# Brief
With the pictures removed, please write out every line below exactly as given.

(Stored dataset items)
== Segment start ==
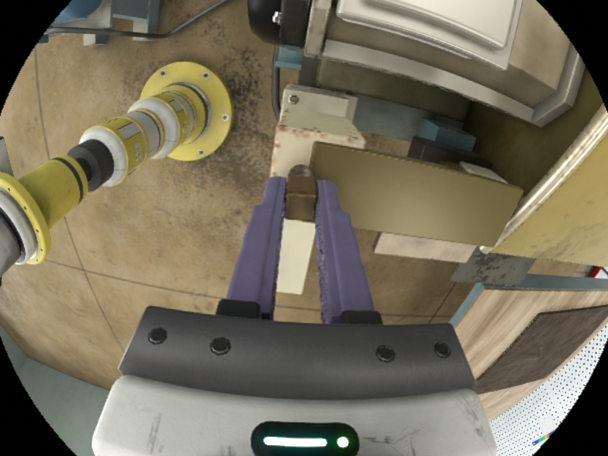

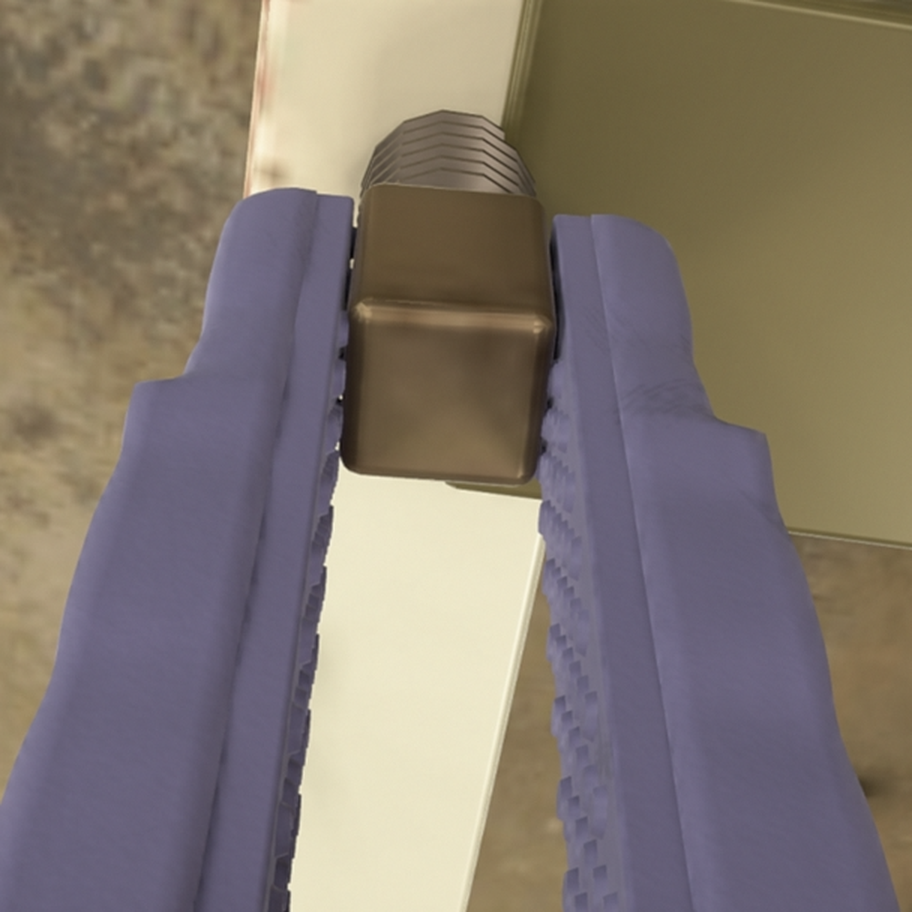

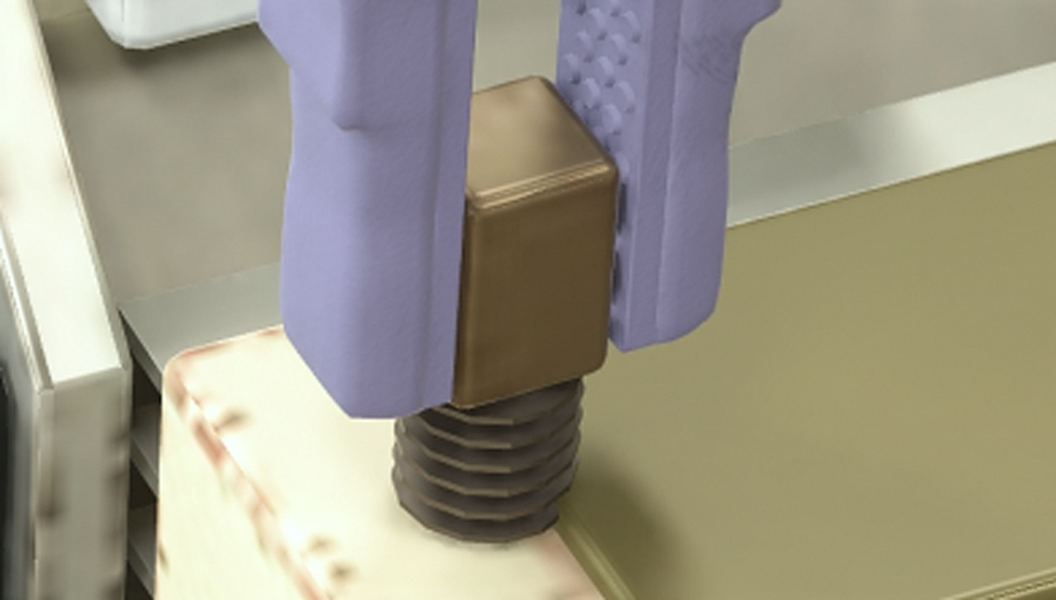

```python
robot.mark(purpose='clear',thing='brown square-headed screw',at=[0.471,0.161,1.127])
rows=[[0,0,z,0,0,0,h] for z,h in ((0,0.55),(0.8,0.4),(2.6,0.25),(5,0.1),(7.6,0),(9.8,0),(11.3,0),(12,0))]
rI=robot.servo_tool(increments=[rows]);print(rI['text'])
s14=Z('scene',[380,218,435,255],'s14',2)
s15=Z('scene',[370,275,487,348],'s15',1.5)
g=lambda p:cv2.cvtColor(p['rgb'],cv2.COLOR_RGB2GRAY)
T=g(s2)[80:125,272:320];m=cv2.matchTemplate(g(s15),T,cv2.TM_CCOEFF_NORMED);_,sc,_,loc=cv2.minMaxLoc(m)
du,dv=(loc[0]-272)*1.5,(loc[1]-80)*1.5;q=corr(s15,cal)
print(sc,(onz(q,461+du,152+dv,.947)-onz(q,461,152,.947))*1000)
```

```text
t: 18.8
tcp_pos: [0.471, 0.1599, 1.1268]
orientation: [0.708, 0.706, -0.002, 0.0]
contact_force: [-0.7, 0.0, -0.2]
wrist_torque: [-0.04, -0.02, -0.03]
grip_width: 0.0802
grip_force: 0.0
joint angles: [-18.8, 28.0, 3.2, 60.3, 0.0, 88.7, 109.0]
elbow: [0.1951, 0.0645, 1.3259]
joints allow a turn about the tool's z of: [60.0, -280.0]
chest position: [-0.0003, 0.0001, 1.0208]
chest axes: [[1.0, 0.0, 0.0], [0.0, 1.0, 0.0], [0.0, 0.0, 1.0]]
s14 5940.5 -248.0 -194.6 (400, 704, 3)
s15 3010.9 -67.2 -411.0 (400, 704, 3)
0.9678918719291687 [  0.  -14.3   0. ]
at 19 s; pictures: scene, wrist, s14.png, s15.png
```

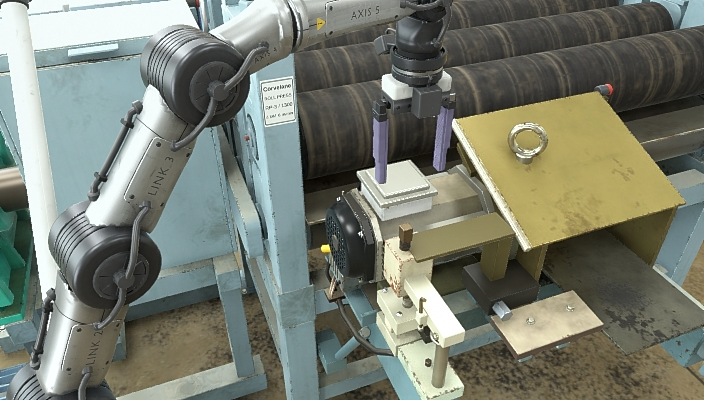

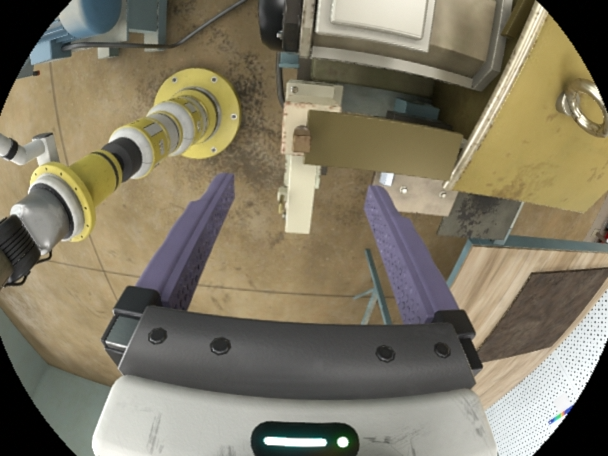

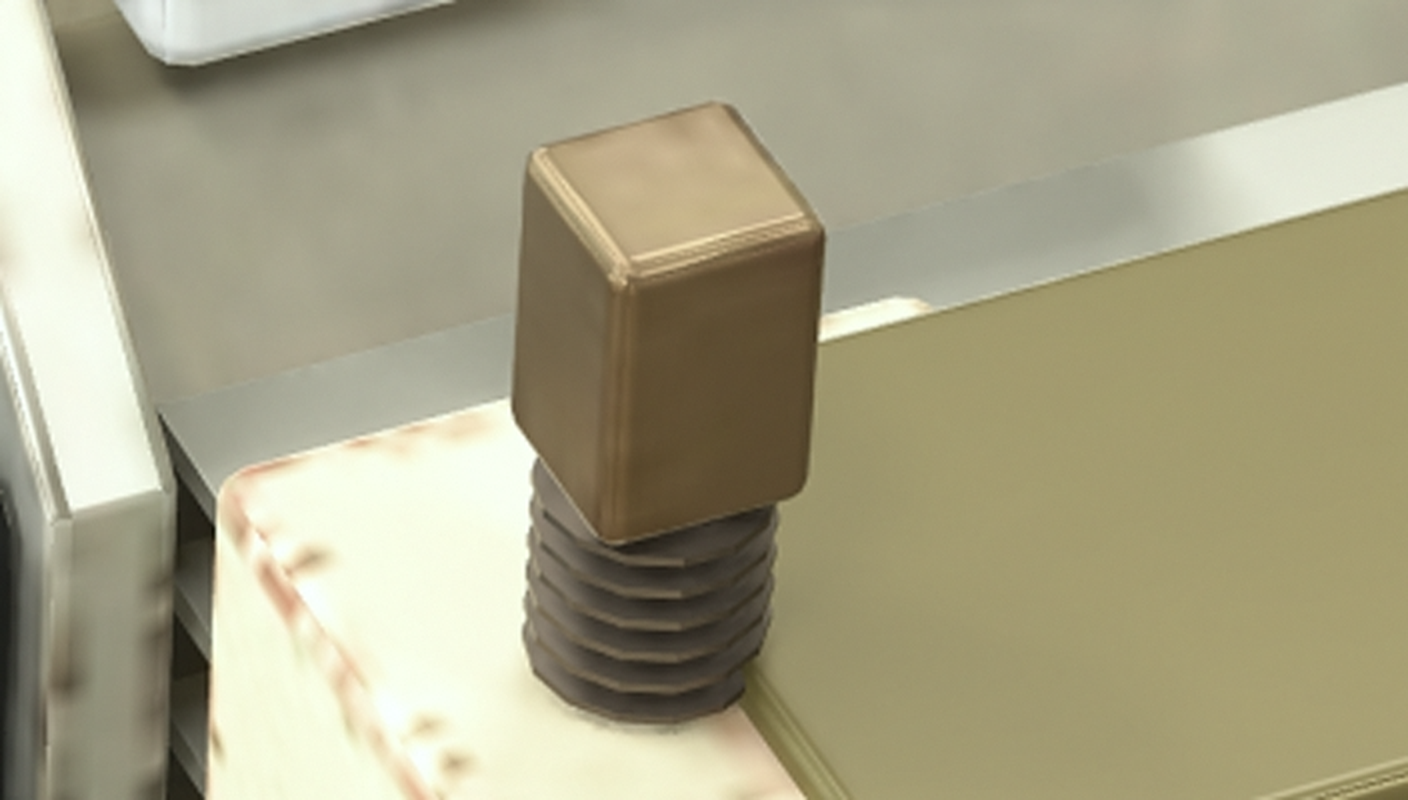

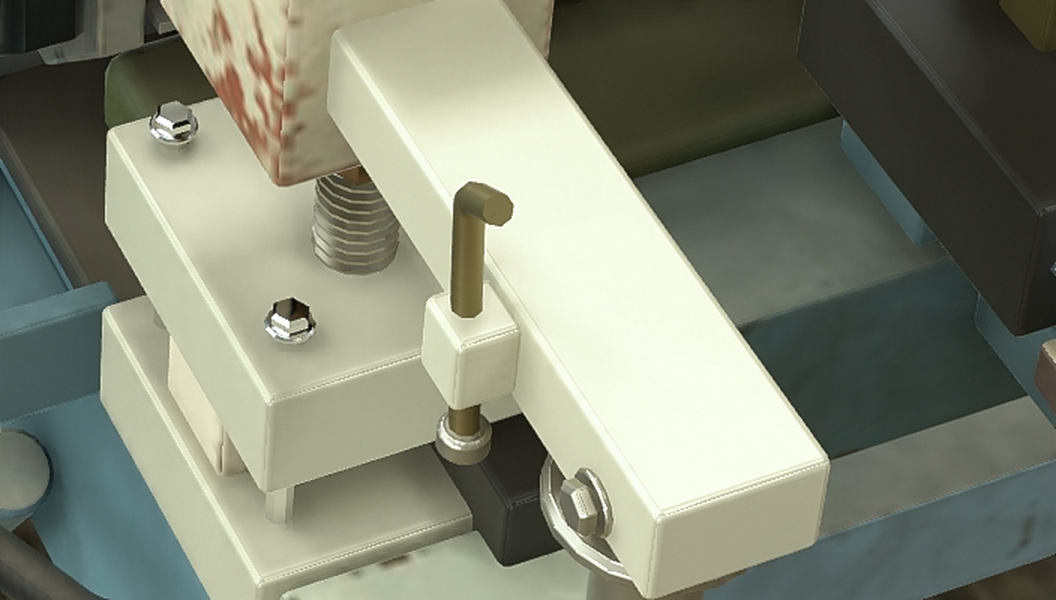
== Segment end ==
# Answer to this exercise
```python
robot.mark(purpose='clear',thing='brown square-headed screw',at=[0.471,0.161,1.127])
rows=[[0,0,z,0,0,0,h] for z,h in ((0,0.55),(0.8,0.4),(2.6,0.25),(5,0.1),(7.6,0),(9.8,0),(11.3,0),(12,0))]
rI=robot.servo_tool(increments=[rows]);print(rI['text'])
s14=Z('scene',[380,218,435,255],'s14',2)
s15=Z('scene',[370,275,487,348],'s15',1.5)
g=lambda p:cv2.cvtColor(p['rgb'],cv2.COLOR_RGB2GRAY)
T=g(s2)[80:125,272:320];m=cv2.matchTemplate(g(s15),T,cv2.TM_CCOEFF_NORMED);_,sc,_,loc=cv2.minMaxLoc(m)
du,dv=(loc[0]-272)*1.5,(loc[1]-80)*1.5;q=corr(s15,cal)
print(sc,(onz(q,461+du,152+dv,.947)-onz(q,461,152,.947))*1000)
```

```text
t: 18.8
tcp_pos: [0.471, 0.1599, 1.1268]
orientation: [0.708, 0.706, -0.002, 0.0]
contact_force: [-0.7, 0.0, -0.2]
wrist_torque: [-0.04, -0.02, -0.03]
grip_width: 0.0802
grip_force: 0.0
joint angles: [-18.8, 28.0, 3.2, 60.3, 0.0, 88.7, 109.0]
elbow: [0.1951, 0.0645, 1.3259]
joints allow a turn about the tool's z of: [60.0, -280.0]
chest position: [-0.0003, 0.0001, 1.0208]
chest axes: [[1.0, 0.0, 0.0], [0.0, 1.0, 0.0], [0.0, 0.0, 1.0]]
s14 5940.5 -248.0 -194.6 (400, 704, 3)
s15 3010.9 -67.2 -411.0 (400, 704, 3)
0.9678918719291687 [  0.  -14.3   0. ]
at 19 s; pictures: scene, wrist, s14.png, s15.png
```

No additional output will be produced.